Asystent europosła PiS zmuszał żonę do prostytucji? Kobieta miała uprawiać seks z klientami do siódmego miesiąca ciąży

Asystent europosła PiS zmuszał żonę do prostytucji? Kobieta miała uprawiać seks z klientami do siódmego miesiąca ciąży

Przemoc, zdjęcie ilustracyjne
Przemoc, zdjęcie ilustracyjne Źródło: Fotolia / fot. luigsantos
Zmuszanie do prostytucji, znęcanie się i groźby o odebrania dziecka - tak o wieloletniej gehennie opowiada w programie „UWAGA” TVN żona lokalnego polityka z podwarszawskiej miejscowości. Wszystkiemu zaprzeczył mąż kobiety, obecnie akredytowany w Brukseli asystent europosła PiS. Pani Agnieszka, która według prokuratury była ofiarą znęcania się ze strony męża i zmuszana do świadczenia usług seksualnych, postanowiła o swoim dramacie opowiedzieć przed kamerą.

– Marcin jechał na motorze. Podjechał do mnie i mnie zaczepił. Zatrzymałam się, porozmawiałam z nim, wydał się sympatyczny. Pomyślałam sobie, że kurczę, jaki fajny mężczyzna – wspomina dzień pierwszego spotkania ze swoim przyszłym mężem pani Agnieszka. – Wydał się takim inteligentnym mężczyzną, dżentelmenem. Był bardzo dobrze wychowany - opowiada i przyznaje, że po jakimś czasie zakochała się. W tamtym czasie mieszkała u swojej mamy w córką z poprzedniego związku. Poznany w 2005 roku przez panią Agnieszkę Marcin P. pracował wtedy jako lobbysta i był częstym gościem w Sejmie. Wydawał się jej być partnerem idealnym.

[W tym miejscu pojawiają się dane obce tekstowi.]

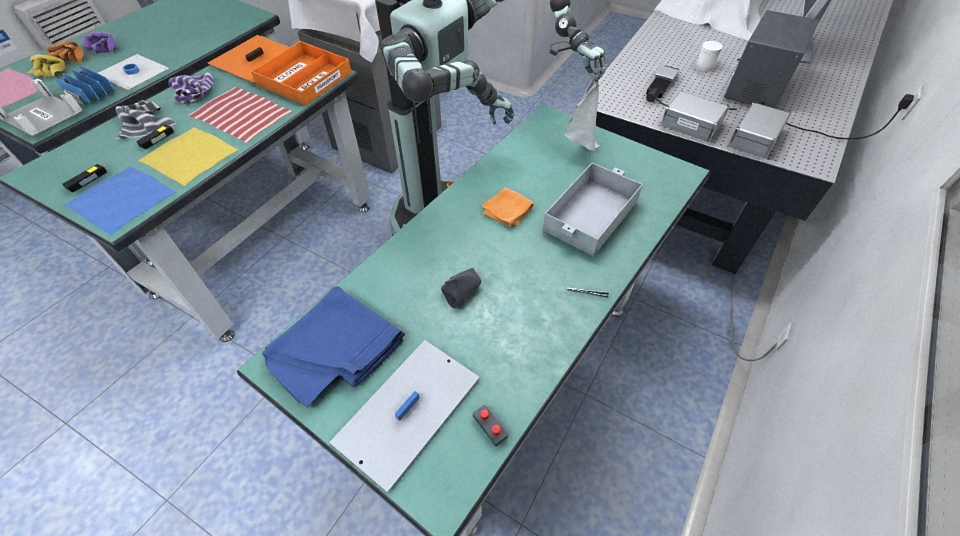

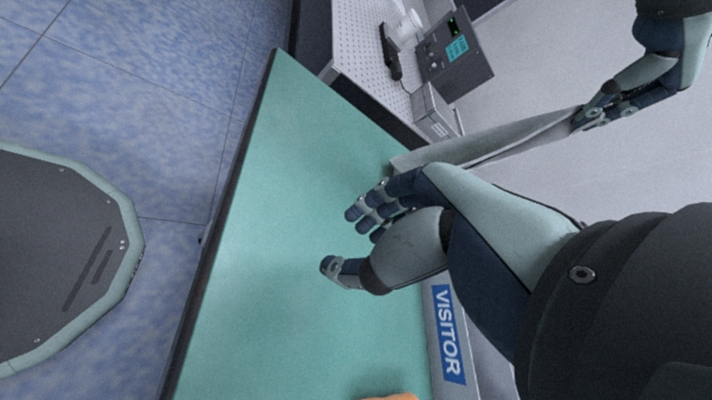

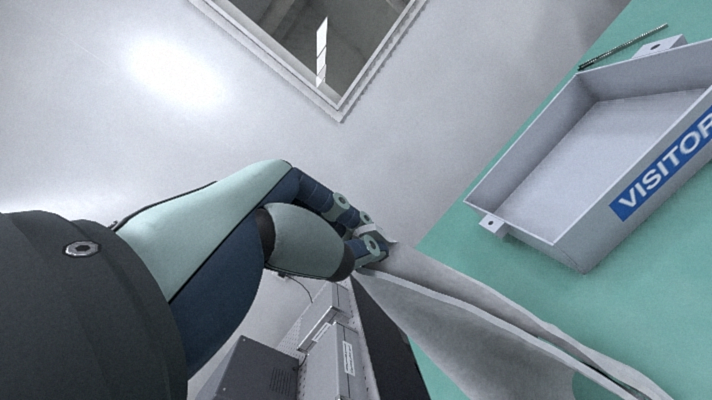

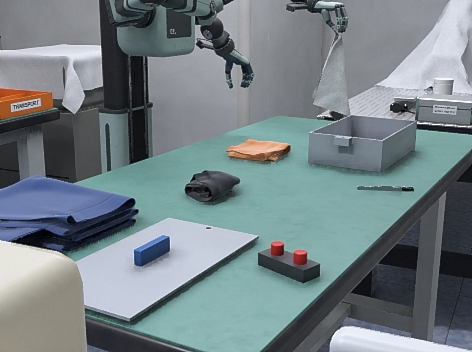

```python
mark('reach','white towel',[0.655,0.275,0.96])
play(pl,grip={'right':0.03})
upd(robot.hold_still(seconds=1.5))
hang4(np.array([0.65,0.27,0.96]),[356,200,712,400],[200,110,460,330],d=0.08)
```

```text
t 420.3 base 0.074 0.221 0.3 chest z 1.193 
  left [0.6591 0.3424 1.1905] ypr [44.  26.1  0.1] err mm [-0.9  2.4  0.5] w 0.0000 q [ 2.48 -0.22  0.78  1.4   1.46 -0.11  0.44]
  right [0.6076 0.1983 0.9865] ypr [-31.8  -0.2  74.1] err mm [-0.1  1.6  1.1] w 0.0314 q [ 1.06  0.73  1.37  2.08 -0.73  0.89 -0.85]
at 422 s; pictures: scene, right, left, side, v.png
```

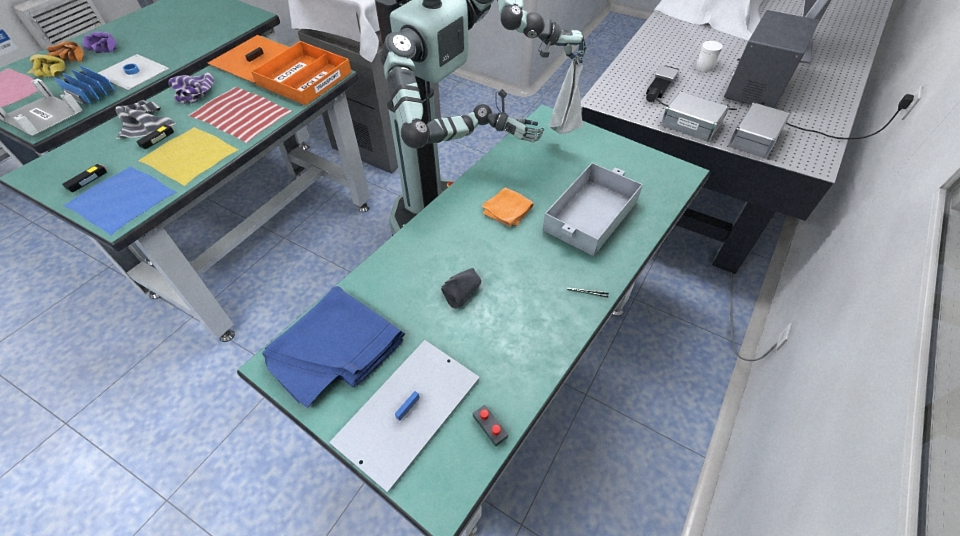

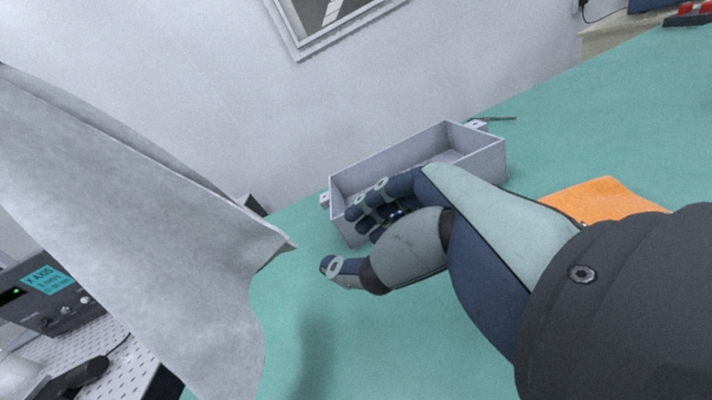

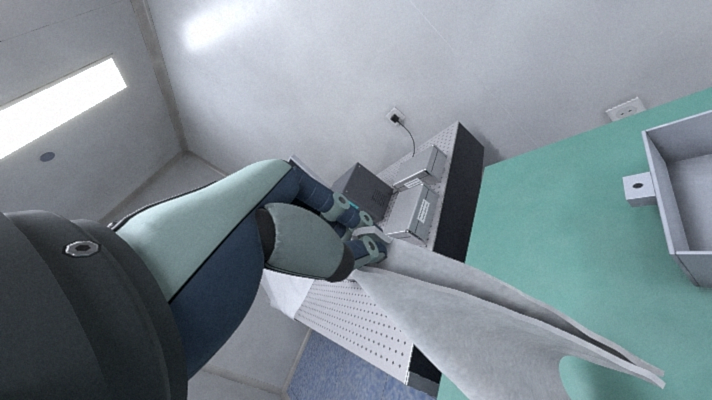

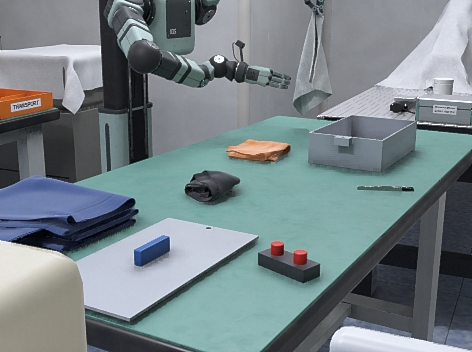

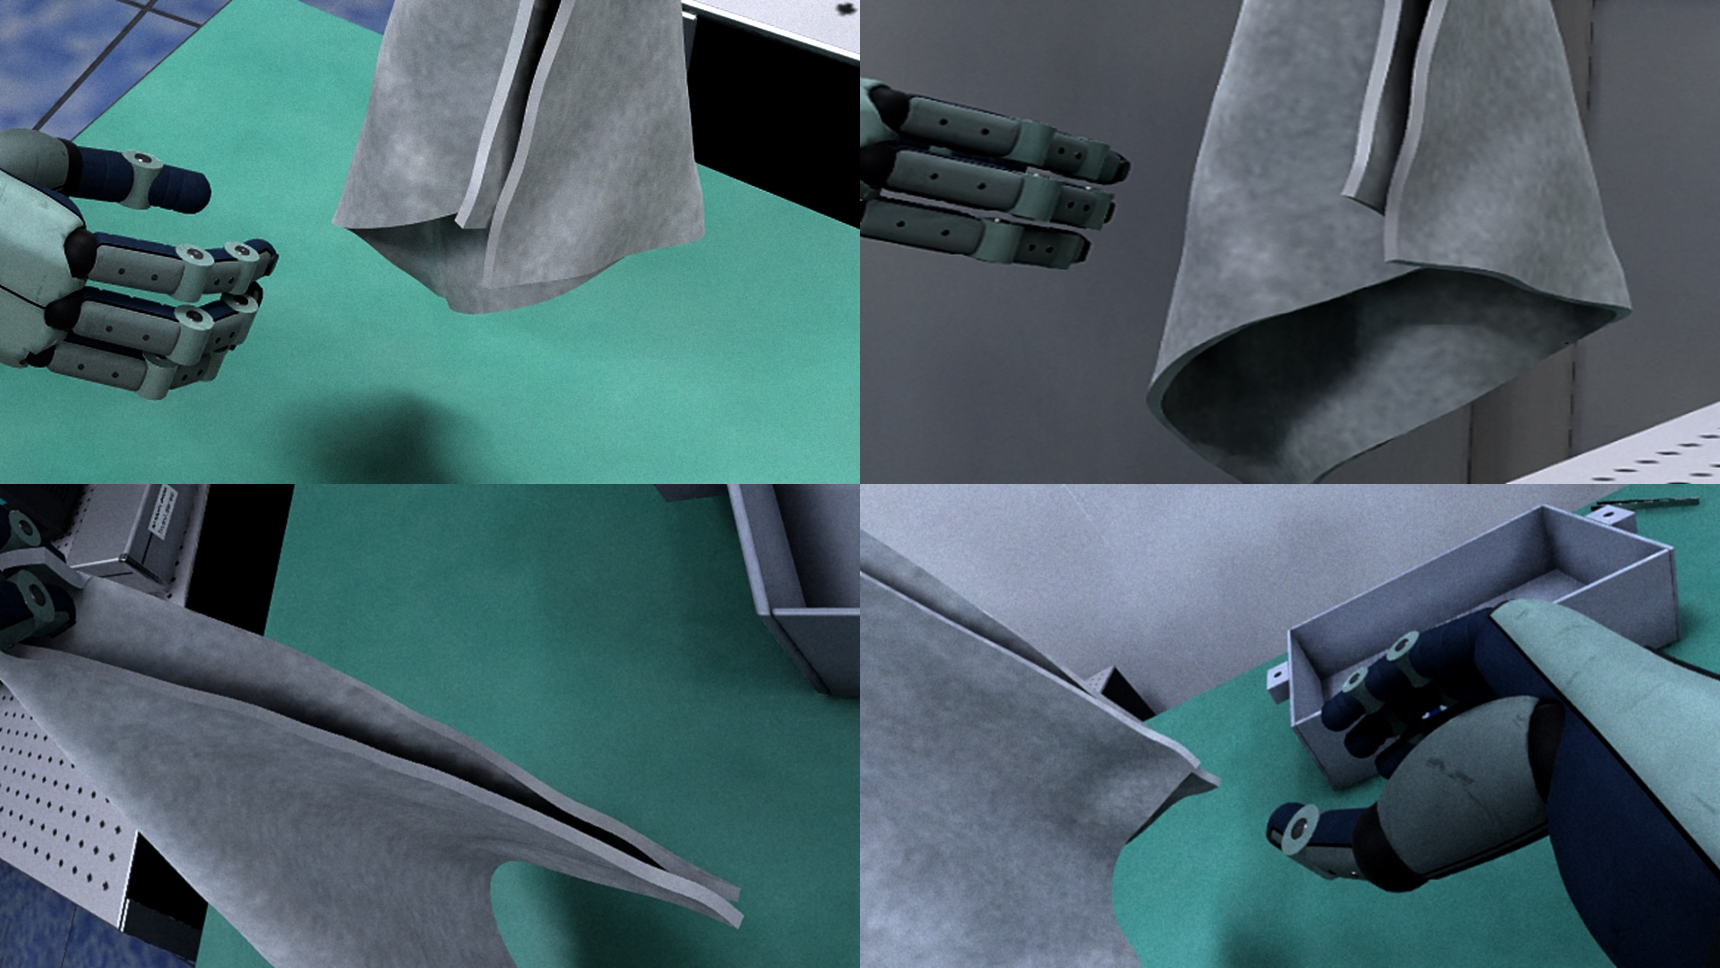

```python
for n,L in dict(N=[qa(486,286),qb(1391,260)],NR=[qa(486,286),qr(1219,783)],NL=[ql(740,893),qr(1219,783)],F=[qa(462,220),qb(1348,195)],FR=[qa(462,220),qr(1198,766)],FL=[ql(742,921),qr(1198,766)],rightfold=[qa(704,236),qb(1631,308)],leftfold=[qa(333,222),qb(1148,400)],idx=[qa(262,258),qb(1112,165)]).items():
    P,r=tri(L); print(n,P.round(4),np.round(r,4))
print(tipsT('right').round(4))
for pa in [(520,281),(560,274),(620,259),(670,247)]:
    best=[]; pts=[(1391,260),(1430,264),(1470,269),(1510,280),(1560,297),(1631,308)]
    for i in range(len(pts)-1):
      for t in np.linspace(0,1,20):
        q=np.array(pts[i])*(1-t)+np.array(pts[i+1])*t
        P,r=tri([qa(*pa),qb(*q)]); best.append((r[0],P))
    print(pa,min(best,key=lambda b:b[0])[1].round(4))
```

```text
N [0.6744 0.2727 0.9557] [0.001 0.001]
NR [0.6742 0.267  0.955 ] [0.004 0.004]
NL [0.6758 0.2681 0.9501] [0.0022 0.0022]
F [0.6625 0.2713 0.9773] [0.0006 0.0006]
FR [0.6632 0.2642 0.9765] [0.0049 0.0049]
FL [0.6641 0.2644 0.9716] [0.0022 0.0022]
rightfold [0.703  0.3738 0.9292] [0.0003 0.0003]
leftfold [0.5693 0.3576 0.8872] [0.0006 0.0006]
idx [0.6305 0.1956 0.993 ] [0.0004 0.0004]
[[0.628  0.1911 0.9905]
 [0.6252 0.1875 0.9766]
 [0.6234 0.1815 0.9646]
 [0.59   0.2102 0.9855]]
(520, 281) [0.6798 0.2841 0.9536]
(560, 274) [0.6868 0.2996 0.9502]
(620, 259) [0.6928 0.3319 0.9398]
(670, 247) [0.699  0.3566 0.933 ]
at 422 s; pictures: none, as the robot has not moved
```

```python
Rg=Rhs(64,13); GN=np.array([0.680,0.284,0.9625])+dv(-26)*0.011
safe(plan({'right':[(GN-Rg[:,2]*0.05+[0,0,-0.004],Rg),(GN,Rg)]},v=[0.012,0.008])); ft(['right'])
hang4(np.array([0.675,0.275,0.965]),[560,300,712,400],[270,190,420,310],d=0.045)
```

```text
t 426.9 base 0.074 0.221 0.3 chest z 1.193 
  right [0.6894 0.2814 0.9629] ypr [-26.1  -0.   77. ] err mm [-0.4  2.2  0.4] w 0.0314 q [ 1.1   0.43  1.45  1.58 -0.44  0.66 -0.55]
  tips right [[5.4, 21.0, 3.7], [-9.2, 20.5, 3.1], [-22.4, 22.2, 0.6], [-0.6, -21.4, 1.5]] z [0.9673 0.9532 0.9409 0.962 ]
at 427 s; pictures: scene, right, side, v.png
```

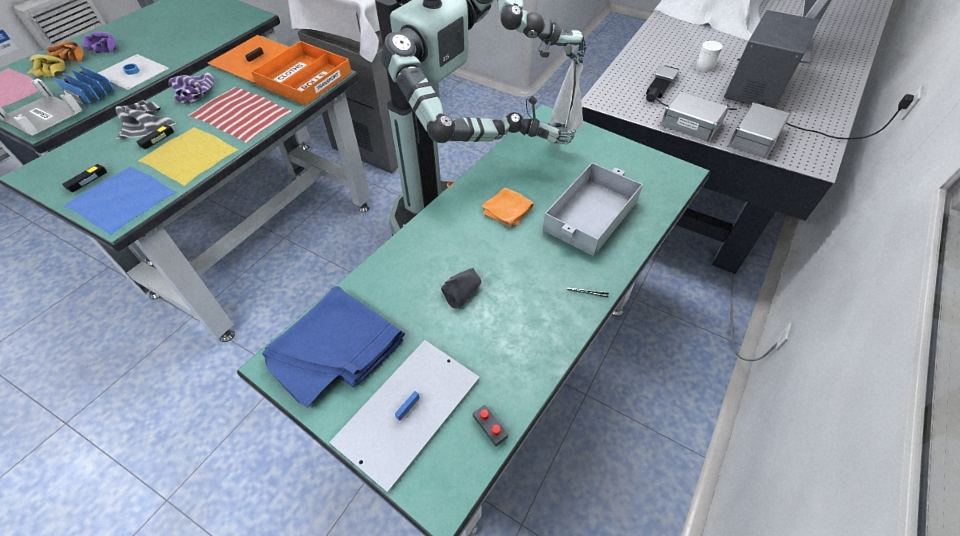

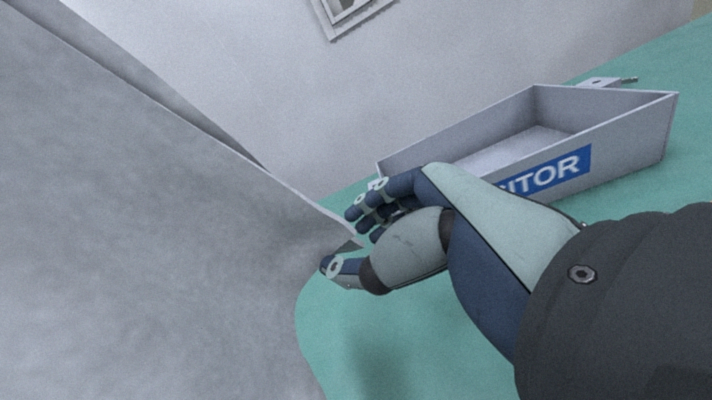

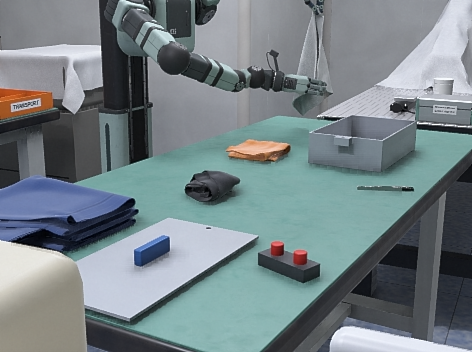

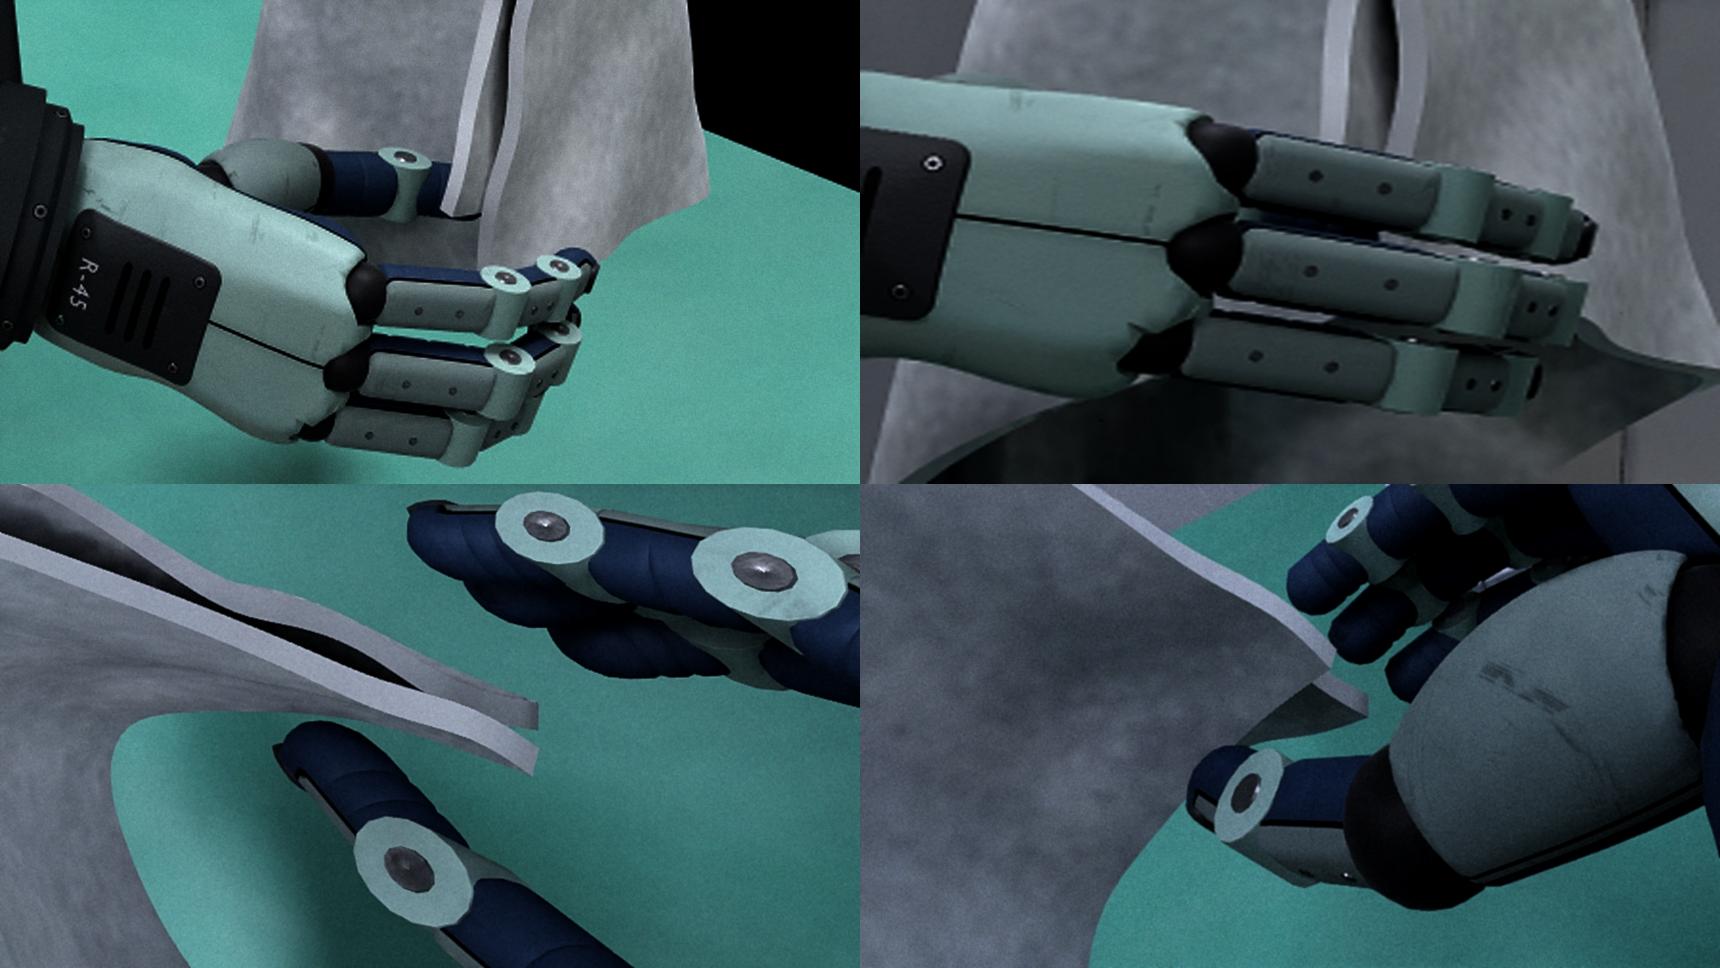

– On twierdził, że nie może mieć dzieci, więc zaufałam mu i nie zabezpieczałam się. Po dwóch miesiącach, po miesiącu zaszłam w ciążę - relacjonuje pani Agnieszka. Zbiegło się to w czasie z problemami finansowymi firmy, dla której pracowała. Od dwóch miesięcy nie dostawała pensji i była praktycznie bezrobotna. – Wtedy Marcin powiedział, żebym mu zaufała, że będzie dobrze. Mam plan, chodź, tutaj pojedziemy, mam umówione spotkanie z jedną panią i wszystko mam poukładane, wszystko już wiem – wspomina swoją rozmowę z partnerem kobieta.

Na miejscu okazać miało się, że chodzi o mieszkanie, na które umowę miała podpisać pani Agnieszka. - Potem już pojawiły się dziewczyny i kazał mi tam siedzieć. Dał mi telefony, powiedział, że to są telefony z ogłoszeniami, że mam umawiać klientów na spotkania towarzyskie - mówi i przyznaje, że usługi seksualne miała świadczyć także ona. – Byłam bardzo przerażona i wystraszona tym wszystkim. Potem w domu mówiłam mu, że ja tam nie chcę jeździć, ale on tego nie słuchał - wspomina pani Agnieszka. Jak mówi, zgodziła się robić to, co kazał jej partner, bo się go bała. Mężczyzna miał ją atakować i grozić, że zaraz po urodzeniu zabierze jej dziecko. – On twierdził, że ma pozycję dobrą i lepsze warunki, a... A ty co masz? Ty nic nie masz. Gdzie ty jesteś? Gdzie ty siedzisz? Kto ci da dziecko? – wspomina wypowiedzi partnera pani Agnieszka. Przyznaje, że z klientami seks uprawiała do siódmego miesiąca ciąży, a do pracy wróciła trzy miesiące po porodzie.